国は、税収の事ばかり考えるのではなく、また、学者の机上の評論に終始するのではなく、現場に近い専門家の協力を得て、日本の国土全体のグランドデザインを考えるきっかけとして欲しいと弊職は思います。

 

なお、第3者の不動産を取得できる取得時効制度もありますが、制度を緩和すると弊害として、外国人に水源や山林目的などの資源目的で取得される可能性があります。

 

③ そして、これから相続登記をする方へは、

何らかのインセンティブを与える(アメ)事と並行して負担を与える(ムチ)事とのバランスをとっていかないといけない時代ではないかと思います。

通常の権利登記はともかく、相続のような一般承継の登記や住所変更のような単独申請の登記に関しては、共同申請の登記と違って相手方の圧力がありません。

そして、契約をした訳でもないので、登記が所有者次第となりやすい性質があります。

 

そこで例えば、例外的に相続登記の義務化として、登記期限を設定する。

準確定申告に合わせて、死亡後4か月以内であれば、登録免許税の減額又は免除、司法書士手数料の一部を補助する。(アメ)

※ 司法書士手数料の補助についても、価値が低い土地の登記を促すことと、補助金で登記調査を行うコスト、登記本人申請が増えて法務局の事務が停滞したりする影響を金額に算定すれば、合理的な考え方と言えないでしょうか?

 

相続税申告に合わせて、死亡後10か月以内を原則とした登記期間とするが、何ら補助も減税もない。

これを超過した場合は、遺産分割調停中などの特段の事情(これも税務署のように法務局に事前申告させる)がない限り、登記猶予期間を定めて違反者には過料(罰金のようなもの)をかける。

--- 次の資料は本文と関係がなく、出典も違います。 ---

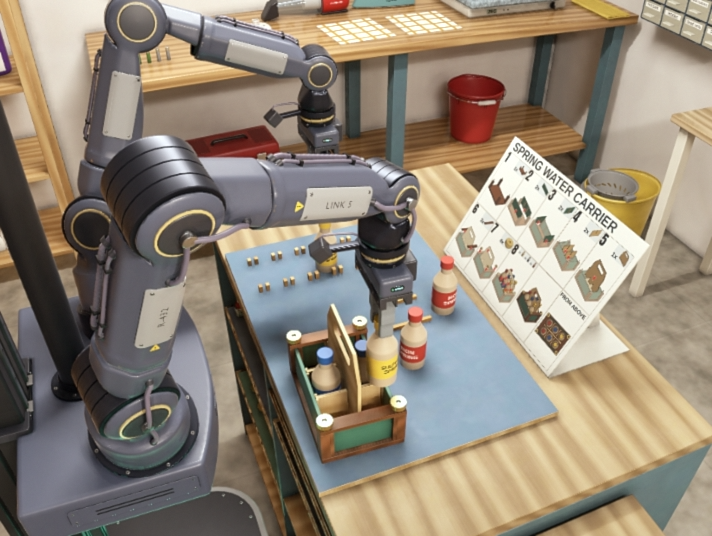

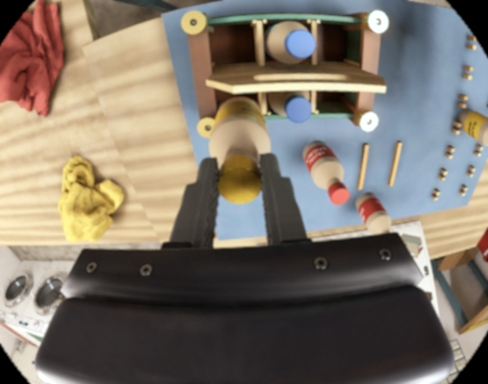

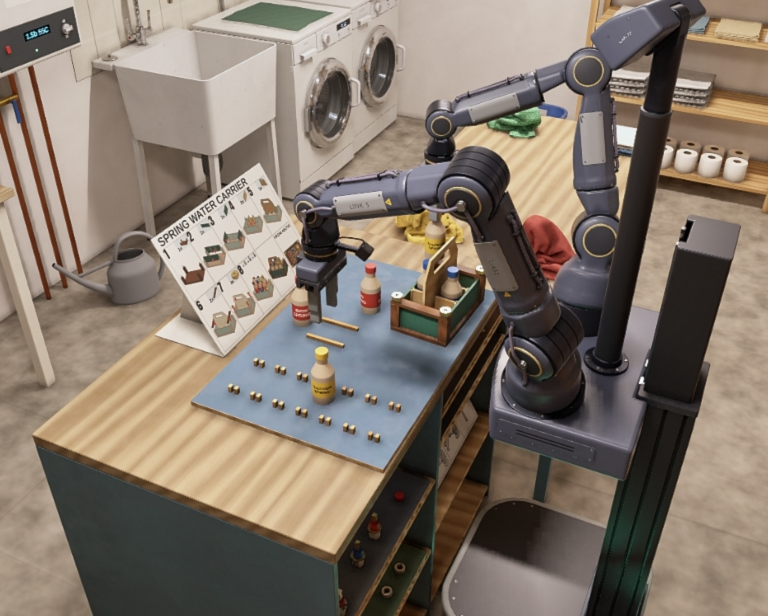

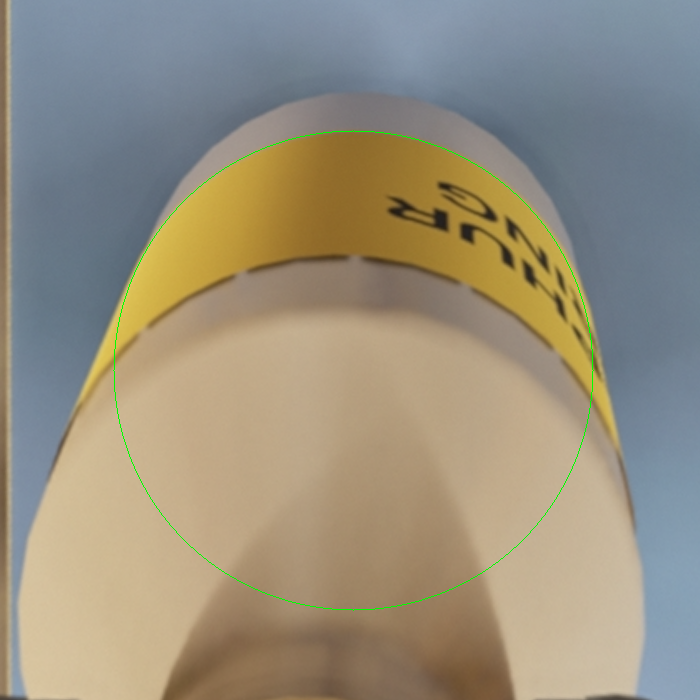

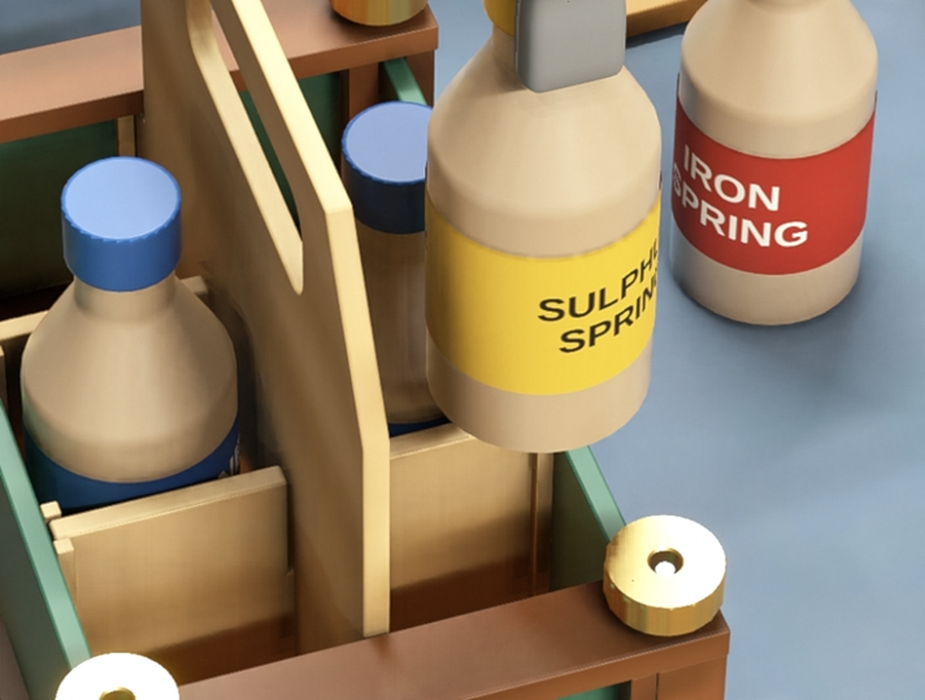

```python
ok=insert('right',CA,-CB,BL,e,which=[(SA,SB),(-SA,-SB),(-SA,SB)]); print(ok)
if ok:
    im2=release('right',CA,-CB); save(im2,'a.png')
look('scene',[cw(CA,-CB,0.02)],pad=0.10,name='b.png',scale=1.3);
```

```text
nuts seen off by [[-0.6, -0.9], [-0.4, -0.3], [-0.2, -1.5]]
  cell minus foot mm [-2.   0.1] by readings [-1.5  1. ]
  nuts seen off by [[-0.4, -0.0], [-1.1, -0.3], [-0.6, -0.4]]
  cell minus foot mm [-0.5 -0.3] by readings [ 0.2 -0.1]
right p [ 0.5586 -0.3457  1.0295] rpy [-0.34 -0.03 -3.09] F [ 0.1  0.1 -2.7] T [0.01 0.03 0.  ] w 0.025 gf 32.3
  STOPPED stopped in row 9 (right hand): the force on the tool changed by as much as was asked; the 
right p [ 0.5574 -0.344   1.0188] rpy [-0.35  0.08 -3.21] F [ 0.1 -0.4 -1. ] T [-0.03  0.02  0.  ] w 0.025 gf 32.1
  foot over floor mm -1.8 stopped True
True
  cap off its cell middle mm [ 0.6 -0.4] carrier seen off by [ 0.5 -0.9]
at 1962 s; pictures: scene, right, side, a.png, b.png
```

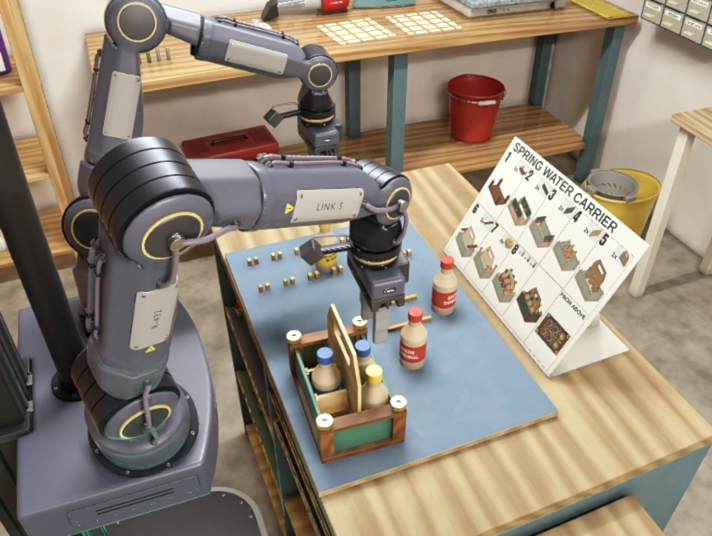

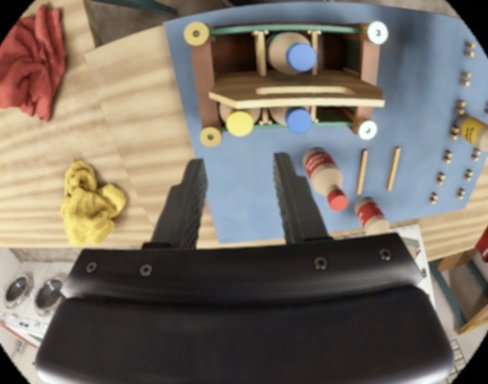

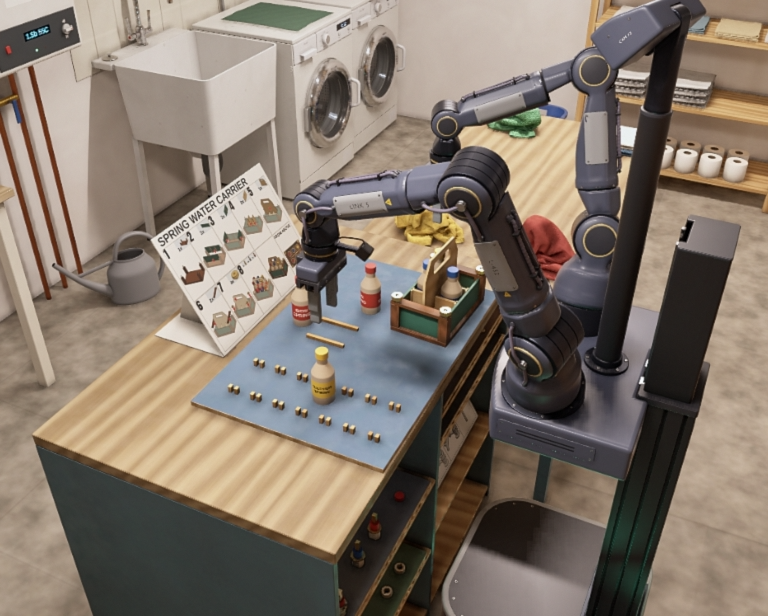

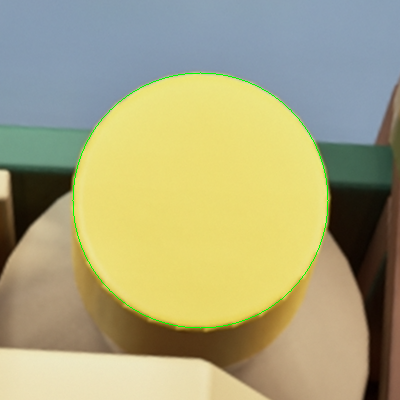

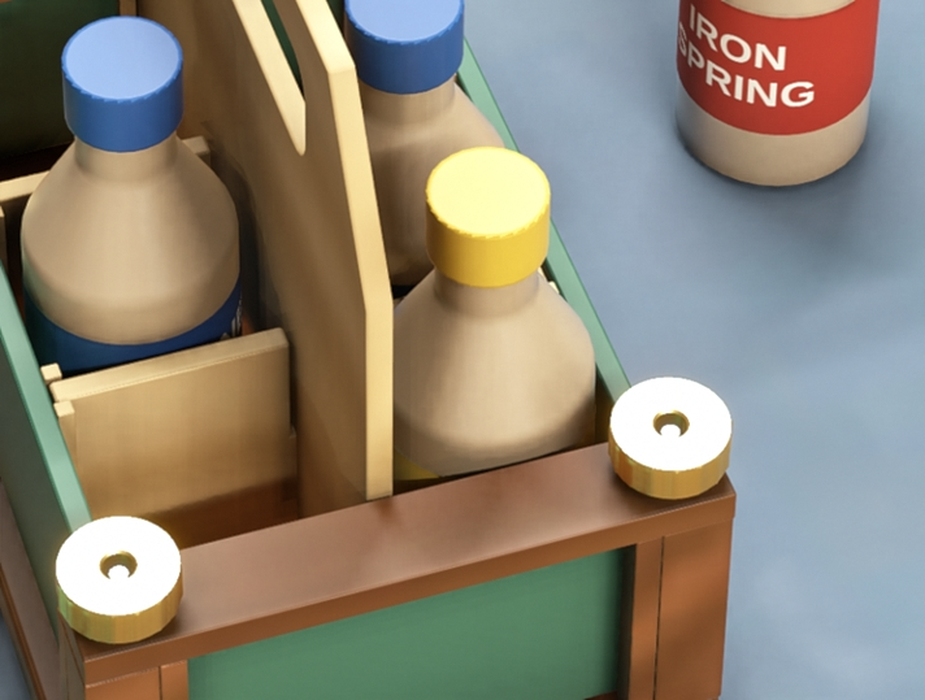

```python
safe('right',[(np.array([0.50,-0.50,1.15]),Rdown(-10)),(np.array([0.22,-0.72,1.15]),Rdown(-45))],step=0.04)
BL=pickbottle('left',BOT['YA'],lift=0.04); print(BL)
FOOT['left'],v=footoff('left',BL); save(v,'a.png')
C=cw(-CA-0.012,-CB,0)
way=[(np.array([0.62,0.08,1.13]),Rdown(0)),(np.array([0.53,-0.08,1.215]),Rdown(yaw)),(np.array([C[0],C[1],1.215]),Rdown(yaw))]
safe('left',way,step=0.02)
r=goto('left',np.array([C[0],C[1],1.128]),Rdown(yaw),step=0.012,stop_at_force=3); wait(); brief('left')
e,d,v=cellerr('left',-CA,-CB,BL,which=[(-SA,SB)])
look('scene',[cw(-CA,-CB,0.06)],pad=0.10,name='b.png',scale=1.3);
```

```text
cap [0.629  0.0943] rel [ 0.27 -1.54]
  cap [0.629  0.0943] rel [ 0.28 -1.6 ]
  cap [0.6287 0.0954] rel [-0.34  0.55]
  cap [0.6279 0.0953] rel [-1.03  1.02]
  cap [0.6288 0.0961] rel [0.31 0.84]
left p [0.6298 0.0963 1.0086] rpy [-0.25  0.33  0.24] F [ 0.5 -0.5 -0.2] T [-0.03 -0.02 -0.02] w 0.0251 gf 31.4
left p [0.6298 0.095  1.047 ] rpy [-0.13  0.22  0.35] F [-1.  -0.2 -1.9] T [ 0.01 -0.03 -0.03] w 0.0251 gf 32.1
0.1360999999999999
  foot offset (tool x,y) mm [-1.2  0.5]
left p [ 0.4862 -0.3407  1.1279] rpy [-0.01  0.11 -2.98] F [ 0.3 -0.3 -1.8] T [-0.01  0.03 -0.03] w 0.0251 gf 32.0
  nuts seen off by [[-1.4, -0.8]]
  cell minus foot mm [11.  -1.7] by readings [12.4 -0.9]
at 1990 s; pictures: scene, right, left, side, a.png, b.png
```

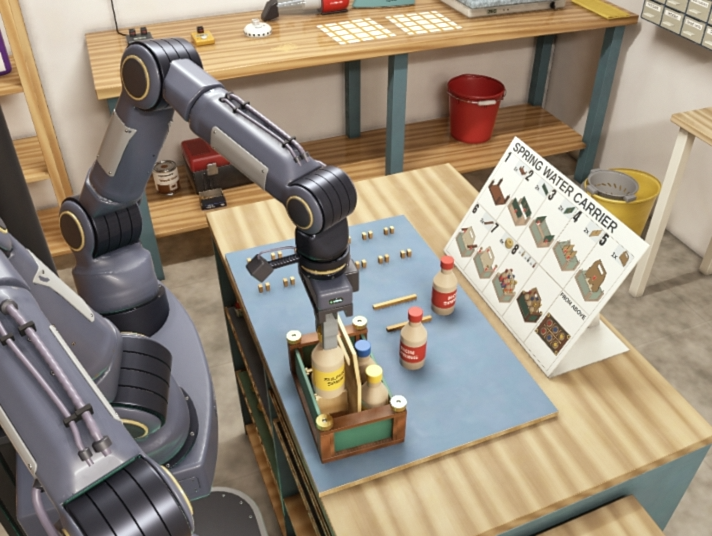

(ムチ)

 

それでも、相続登記をすることに正当事由がないのに、無視する場合は、行政代執行で相続登記を法定相続で入れてしまい、それにかかった費用を過料(罰金のようなもの)と一緒に法定相続人に請求するくらい、厳しくしなければならないかもしれません。(ムチ)

登記などを整えたうえで、国が引き取るのであれば、無料ではなく、数年分の固定資産税分を対価として負担金を相続人に請求してから国が引き取る制度も検討の余地があると思います。(一種のアメ)

 

このように、アメとムチのバランスをとることで、所有者不明の土地がこれ以上増えないよう、相続登記を促進できれば、問題の拡大は免れると思います。

 

以上は、弊職の勝手な思い込みに過ぎません。

批判もあると思いますが、不動産と言う国の重要な社会資本を無駄にしてしまう人には、私権制限も公共の福祉に従う範囲においてはやむを得ないと思いますので、税務署並みに厳しい手続きを用意する覚悟がないと、負動産の相続登記は進まないと考えています。

 

3.さいごに

いろいろと書きましたが、災害にあった人の復興を願うとともに、相続手続きの簡素化と所有者不明土地の問題については、今後も気を付けて見届けたいと思います。

 

R5.5.18 追記

令和5年4月27日より、相続土地国庫帰属制度が施行されました。
令和6年4月1日より、相続登記の義務化がなされます。